Tuesday, November 2, 2010

It's All About the Benjamins (Repost)

Back in April of 2010, I posted the below on another site.  That was as a High School Principal.  Now as a Superintendent, it seems to be consistently relevant.

I'm sure that many people out there would agree that we really work hard in education to provide the best possible education for our students. I have believed this for a long time and still do. With the current status of economy across the nation, however, it is my observation that what I have long believed to be a staple belief is being eroded by another key belief...survival.

Survival is one of the initial instincts that we all have. It spans across the personal barriers of eating, reproduction, learning, loyalty, interdependence, and so many other concepts. As institutions or businesses, survival is key to being able to do anything positive for society. Look at mission statements and visions that promote the "grander thinking" of humanity in terms of what a company or organization can provide. Think about it...no survival, no anything. It suddenly becomes "all about the Benjamins" in order to finance our efforts.

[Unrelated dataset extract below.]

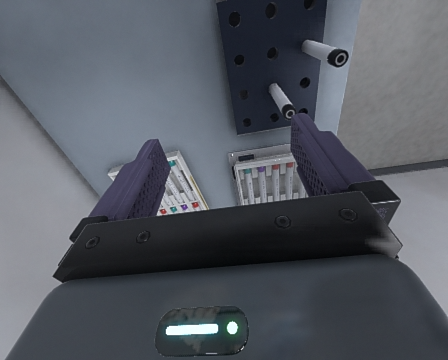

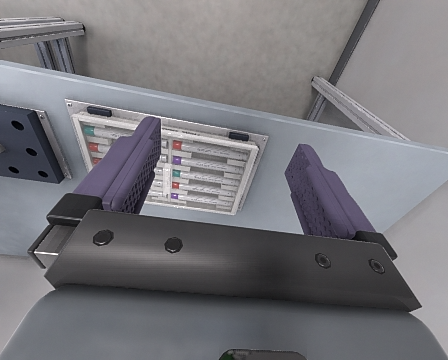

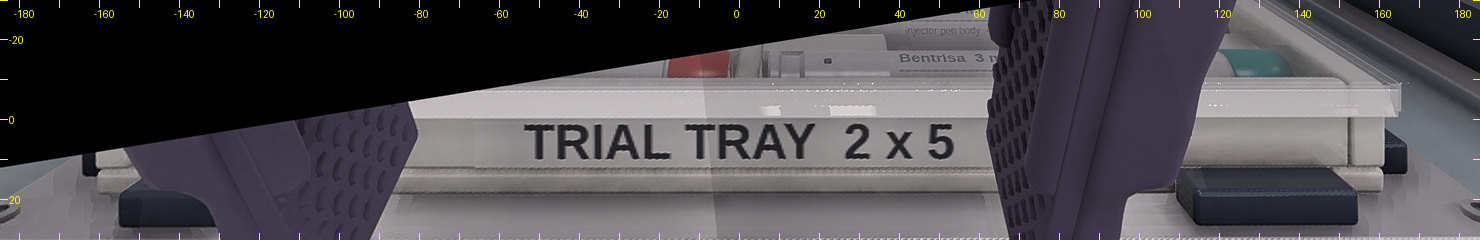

So when the economy takes a dive, schools and educational supports are hard hit - not without an understanding of the long-term effects this will produce, but in a survival mode. Our government needs to survive too...keep that in mind...and without the government's survival, where do we all land? So education takes a 10% rap on the proverbial head, which is handed out at the district level. Seeing about 75-85% of all current funds for each district are tied to salaries, what is the natural response? Survive! Cut staff! Trim the fat! In order to "make it" the belt will again be tightened around the concept of doing more with less.

Now that we take a huge whack (again) at the individuals responsible for learning, what happens? Some leave the field, some become unemployed, some move to another position. Whatever they do, the hard part about reductions is that it is unlikely that the only individuals removed from their current positions will be those that are less effective with students. Due to contract language, we WILL be losing some of the most excellent educators across the nation. At the same time, there will be individuals that maintain their positions with less than stellar performances. That's the system, and there is a contract involved. For those that have the option to retain the correct people in the correct places, my hope is that they have the intestinal fortitude to make the calls on behalf of students. That can be a lonely place when it may involve a lot of battles, but it is necessary to place the students first if that is truly the cause in which we believe.

Now that we have eliminated a large part of our expenses and reduced the number of people working for the schools to do so, we face the next step of the spiral. With less local individuals making a salary, the tax base shrinks. Do the math, and yep, less money again. Less tax means less government ability to support anything, and I'm sure we'll look for another cut in the future. More spiraling.
There isn't an easy answer, but as a nation, we need to look at our most valuable resource - our kids - and think about them in our quest to survive financially. When we talk about the Benjamins, my hope is that our decisions reflect that it truly is "all about the Benjamins." But I hope that these Benjamins have a face and a last name and that they represent every child we touch, even those not named Benjamin.